After chatting with a few friends and a morning ritual of standing around and not stretching or warming up much, we were off with the rest of the ladies and quickly took hold of the back of the pack on the opening road section. Since we weren't in a rush, we walked most of this section. Upon entering the trail, we walked more to let the burning sensation in her shins ease up. Eventually it did and we started a run/walk pattern on our way to the Do Loop. We had enough beverages and snacks for the trip and passed through with a quick 'hello' to the volunteers on our way out to start the Do Loop.

We were familiar with this section and moved a tad faster since the trail was well marked and we were without the dog, so no stops to pee/mark, poop, sniff, look at things, sniff more, and mark more. At least not as many stops. It felt like any other training run and not like a race since it was so quiet with no other runners around us. It was refreshing, calming and laid back, but would soon change.

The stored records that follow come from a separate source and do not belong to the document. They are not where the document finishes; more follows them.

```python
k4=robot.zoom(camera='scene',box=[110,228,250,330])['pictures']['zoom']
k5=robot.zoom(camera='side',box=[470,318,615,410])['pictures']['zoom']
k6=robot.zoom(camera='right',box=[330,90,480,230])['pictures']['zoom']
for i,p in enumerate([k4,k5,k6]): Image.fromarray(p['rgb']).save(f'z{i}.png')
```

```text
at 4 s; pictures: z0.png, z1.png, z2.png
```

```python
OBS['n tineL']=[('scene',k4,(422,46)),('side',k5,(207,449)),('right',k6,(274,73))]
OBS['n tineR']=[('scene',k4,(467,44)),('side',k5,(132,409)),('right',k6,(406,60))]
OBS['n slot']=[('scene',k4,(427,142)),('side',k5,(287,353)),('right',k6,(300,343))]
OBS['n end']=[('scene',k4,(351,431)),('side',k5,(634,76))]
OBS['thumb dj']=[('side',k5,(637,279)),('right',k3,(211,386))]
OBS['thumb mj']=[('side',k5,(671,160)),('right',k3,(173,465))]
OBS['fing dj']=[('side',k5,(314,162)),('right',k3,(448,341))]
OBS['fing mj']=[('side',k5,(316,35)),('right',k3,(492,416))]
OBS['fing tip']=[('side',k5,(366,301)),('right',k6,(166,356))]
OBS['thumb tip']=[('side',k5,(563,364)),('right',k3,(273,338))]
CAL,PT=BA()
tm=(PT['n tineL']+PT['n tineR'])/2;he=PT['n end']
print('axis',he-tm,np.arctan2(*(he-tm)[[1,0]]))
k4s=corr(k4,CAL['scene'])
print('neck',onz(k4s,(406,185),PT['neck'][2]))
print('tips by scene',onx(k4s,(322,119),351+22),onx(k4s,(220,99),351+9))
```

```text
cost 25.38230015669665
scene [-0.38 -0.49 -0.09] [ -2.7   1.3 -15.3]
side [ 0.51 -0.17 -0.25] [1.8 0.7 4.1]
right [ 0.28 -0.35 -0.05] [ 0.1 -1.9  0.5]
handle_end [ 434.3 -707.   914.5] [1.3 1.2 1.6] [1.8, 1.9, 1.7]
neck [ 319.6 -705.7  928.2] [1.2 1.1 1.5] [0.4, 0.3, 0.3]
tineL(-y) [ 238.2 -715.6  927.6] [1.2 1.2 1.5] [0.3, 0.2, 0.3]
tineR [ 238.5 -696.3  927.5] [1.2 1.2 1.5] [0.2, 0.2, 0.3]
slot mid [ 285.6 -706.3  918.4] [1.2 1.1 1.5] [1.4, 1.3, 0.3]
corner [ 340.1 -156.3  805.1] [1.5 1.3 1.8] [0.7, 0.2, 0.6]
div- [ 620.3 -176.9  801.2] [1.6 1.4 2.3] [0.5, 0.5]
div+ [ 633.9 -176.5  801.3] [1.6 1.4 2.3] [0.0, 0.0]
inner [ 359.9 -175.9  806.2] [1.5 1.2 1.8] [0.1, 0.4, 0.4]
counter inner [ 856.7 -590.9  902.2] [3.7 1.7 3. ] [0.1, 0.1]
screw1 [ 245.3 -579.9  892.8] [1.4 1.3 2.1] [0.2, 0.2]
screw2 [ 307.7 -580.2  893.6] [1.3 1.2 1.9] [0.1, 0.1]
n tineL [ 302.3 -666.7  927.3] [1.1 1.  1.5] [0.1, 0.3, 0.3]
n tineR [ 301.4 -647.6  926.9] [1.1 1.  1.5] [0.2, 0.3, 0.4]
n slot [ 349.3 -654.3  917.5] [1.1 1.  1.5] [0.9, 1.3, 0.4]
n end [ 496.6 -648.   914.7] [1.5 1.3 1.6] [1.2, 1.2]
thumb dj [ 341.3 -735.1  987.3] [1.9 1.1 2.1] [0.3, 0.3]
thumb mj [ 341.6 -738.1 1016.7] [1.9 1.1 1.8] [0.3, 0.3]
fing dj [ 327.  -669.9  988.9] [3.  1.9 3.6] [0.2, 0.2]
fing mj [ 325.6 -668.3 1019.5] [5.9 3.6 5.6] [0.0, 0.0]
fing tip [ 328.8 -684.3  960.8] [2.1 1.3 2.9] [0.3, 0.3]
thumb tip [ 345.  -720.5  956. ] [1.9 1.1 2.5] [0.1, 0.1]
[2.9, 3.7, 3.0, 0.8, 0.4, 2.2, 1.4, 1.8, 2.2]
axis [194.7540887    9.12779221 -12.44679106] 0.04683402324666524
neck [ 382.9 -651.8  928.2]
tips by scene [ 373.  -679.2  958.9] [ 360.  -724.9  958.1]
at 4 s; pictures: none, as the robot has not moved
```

We briefly chatted with the volunteers on our way out of the Do Loop as we headed back to Fountainhead. We knew we'd make the cutoff and continued our walk/run pattern, using a runner in front of us to keep pace, and made it with 10 minutes to spare.

This next out and back section is where we missed the solitude of the Do Loop. It's great that female only races are cool and can be awe inspiring, but enough with the cheering. Seriously. No I mean it. It's cool to be all rah-rah during a road marathon or a triathlon, but lose the pom pons on the trail. I don't need to know how good I look, how I'm almost there, how I should 'go girl!', how awesome I am, that I'm doing a good job, that I rock/roc/rawk, and that I'm awesome. Okay that was me at the end telling myself that I'm awesome. I ignored it since I've somewhat used to it, but I thought my first-timer GF was going to punch someone in the face even though she kept threatening "the next person.." between gritted teeth. If I know you, it's fine to exchange pleasantries; if I don't, a grunt or a nod goes a long way. Silence is golden.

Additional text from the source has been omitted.